Christian Gmeiner [mailto:christian.gmeiner@students.fhv.at] wrote:
Okay i think this project can be done by one student, because we can use the SDK for our work. We can take all API prototypes and build our own SDK based on the original SDK. We are only not allowed to share the original source files, but we are allowed to make them by our own by looking at orginal SDK. So if we dont do copy&paste, all should be okay.
I'm not exactly sure what the problem with ASIO is here. I have looked at it quite some time ago (not in relation to Wine actually but about providing an ASIO interface to the software environment we usually use) and it may have been updated/improved since but it seemed basically to consist of two things:
1) An example for an ASIO driver API that a hardware or other data source/sink provider needs to implement. 2) A simple and rather thin manager layer to load and access those drivers and as far as I could see are applications supposed to link that layer directly into their code.
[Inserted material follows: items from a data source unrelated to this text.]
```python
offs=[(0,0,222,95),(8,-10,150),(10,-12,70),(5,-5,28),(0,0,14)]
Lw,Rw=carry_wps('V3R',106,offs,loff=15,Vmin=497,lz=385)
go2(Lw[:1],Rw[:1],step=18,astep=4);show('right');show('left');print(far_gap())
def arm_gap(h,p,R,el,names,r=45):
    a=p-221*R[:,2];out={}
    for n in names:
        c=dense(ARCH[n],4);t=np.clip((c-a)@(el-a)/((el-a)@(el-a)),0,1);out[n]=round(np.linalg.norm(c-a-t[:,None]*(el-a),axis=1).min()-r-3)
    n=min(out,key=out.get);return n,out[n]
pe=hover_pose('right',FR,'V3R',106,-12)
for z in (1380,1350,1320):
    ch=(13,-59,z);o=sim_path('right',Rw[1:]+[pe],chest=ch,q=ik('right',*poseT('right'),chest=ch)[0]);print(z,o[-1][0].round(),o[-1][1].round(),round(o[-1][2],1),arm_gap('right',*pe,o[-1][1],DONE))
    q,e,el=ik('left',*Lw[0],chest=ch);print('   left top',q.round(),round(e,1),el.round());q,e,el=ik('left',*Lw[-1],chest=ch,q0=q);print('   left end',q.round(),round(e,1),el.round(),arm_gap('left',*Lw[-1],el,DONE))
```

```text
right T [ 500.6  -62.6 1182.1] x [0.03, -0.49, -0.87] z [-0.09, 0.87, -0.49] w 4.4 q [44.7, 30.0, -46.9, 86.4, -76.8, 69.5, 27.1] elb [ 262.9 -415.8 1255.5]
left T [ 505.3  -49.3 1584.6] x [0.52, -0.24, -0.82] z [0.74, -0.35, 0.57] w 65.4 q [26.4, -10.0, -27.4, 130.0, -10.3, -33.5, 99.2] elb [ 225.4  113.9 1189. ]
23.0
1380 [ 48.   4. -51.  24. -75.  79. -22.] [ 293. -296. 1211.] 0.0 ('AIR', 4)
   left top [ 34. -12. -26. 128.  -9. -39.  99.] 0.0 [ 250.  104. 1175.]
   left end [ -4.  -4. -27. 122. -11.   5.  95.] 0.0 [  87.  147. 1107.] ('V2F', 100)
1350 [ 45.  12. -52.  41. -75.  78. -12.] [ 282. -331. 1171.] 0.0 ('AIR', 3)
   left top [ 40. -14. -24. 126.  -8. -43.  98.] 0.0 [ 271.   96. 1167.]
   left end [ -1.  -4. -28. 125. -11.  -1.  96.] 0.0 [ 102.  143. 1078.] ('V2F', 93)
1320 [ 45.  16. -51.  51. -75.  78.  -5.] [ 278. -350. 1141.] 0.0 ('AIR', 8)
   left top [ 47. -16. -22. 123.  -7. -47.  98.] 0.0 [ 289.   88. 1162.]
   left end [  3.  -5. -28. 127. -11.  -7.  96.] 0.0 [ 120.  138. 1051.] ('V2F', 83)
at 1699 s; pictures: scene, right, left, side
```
As such both code parts are really examples of what API either an ASIO data source/sink would need to provide and what an ASIO application would need to use. Personally I think the example code for the driver manager layer to be sort of crude and minimalistic as it does not allow to open two or more interfaces at the same time, since it stores the driver DLL handle in an internal global variable.
As to support for ASIO enabled applications in Wine I think it would boil down to write an ASIO driver that provides the entire ASIO API to applications and gets properly registered on one side and accesses whatever (professional) audio hardware is accessible through whatever native Linux API. Trying to get Windows ASIO drivers to load and work under Wine would not only require Windows kernel driver support in Wine but also transparent hardware access for those drivers through some mechanisme since the actual hardware driver needs that and that is one path Wine is not gonna head anytime soon.